Volví a temblar. Mis temblores se debían tanto a la fatiga como a todo lo demás. De todas maneras, lo cierto era que llevaba los zapatos y los pantalones mojados.
–¿Te parece que encendamos una hoguera?
–Sí –contesté.
–No, sería muy difícil, aquí todo está húmedo –dijo Wardley tras meditar el asunto.
–Es verdad.
–Y el humo me molesta.
–Sí.
–Lo siento mucho –dijo.
Mis manos jugueteaban con la arena. De repente, Wardley disparó un tiro. Así: ¡plop! La bala se hundió en la arena a pocos centímetros de mi zapato.

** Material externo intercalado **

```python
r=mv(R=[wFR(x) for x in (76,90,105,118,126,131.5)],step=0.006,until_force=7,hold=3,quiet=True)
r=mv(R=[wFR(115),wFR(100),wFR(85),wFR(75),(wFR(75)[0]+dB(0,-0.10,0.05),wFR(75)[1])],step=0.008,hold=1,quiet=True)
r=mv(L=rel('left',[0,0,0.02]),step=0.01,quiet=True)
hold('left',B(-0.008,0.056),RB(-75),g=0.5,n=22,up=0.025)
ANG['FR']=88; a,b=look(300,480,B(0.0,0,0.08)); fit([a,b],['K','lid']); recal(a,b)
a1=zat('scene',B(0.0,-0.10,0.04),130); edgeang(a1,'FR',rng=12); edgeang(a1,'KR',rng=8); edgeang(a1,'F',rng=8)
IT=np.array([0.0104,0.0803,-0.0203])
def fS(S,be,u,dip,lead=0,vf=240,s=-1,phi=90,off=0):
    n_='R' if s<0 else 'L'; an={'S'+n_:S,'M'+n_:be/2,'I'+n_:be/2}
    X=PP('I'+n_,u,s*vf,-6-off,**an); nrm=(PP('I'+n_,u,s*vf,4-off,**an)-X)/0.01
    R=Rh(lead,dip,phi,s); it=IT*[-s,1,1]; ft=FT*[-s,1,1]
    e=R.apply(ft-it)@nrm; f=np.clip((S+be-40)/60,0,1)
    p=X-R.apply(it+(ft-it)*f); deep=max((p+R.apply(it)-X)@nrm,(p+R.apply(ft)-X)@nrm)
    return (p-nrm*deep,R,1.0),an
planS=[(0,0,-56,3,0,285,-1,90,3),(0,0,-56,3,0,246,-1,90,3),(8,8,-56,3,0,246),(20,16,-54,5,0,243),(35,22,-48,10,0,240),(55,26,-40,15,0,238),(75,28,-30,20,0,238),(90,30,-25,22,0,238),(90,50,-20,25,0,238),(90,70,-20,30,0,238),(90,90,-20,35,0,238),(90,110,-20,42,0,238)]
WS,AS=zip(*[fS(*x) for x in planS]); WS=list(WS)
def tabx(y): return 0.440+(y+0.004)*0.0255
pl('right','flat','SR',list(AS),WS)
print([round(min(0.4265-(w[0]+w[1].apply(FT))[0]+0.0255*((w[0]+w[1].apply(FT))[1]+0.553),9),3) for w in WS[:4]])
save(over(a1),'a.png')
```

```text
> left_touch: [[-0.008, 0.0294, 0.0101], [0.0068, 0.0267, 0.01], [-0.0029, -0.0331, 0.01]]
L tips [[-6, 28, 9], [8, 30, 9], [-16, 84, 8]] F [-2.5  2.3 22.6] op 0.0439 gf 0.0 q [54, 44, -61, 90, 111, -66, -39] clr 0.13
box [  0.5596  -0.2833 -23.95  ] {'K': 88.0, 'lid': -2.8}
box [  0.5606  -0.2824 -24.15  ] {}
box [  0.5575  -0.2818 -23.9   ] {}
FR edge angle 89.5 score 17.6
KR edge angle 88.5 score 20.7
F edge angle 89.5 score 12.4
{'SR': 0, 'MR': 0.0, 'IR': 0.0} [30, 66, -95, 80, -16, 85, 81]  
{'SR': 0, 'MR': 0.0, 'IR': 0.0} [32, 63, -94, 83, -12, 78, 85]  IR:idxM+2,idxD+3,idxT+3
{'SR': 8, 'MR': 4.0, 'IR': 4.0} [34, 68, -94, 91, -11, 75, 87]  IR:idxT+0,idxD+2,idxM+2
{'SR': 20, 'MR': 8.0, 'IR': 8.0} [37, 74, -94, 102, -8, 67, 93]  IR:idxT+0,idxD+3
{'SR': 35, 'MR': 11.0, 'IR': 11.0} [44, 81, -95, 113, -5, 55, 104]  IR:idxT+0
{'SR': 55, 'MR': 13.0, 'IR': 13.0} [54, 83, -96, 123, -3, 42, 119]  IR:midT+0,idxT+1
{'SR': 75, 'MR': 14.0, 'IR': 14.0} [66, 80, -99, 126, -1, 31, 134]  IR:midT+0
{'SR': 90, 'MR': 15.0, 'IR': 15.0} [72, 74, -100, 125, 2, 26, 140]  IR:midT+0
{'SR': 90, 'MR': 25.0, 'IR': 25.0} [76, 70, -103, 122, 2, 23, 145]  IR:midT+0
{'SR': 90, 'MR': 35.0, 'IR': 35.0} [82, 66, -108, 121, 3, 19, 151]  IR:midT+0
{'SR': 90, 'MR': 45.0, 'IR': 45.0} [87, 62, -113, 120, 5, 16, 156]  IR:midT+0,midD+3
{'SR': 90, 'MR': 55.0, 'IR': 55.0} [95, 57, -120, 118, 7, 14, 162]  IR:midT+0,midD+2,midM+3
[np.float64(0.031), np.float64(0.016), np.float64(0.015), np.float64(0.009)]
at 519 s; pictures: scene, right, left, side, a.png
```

–¿Por qué lo has hecho? –le pregunté.
–No intentes cegarme con un puñado de arena.
–Eres buen tirador.
–He practicado.
–He podido comprobarlo.
–Me costó llegar a serlo. Todo lo que requiere cierta gracia me cuesta. ¿No te parece una injusticia?
–Quizá.
–Lo es hasta el punto de sentir deseos de entregar tu alma al Diablo.
Guardamos silencio. Me esforcé en dominar mi temblor. Tenía la impresión de que mi tembleque podía irritar a Wardley. Y si le irritaba, ¿qué haría?
–No me lo has contado todo –le dije–. ¿Qué hiciste cuan Jessica te llamó?
–Procuré tranquilizarla, pero la verdad era que tampoco yo estaba muy tranquilo. ¡Lonnie había muerto! Le dije a Jessica que esperase en el automóvil, y que iría en su busca. Mientras se peleaban, estuvieron con el coche parado, en Race Point, mirando las olas.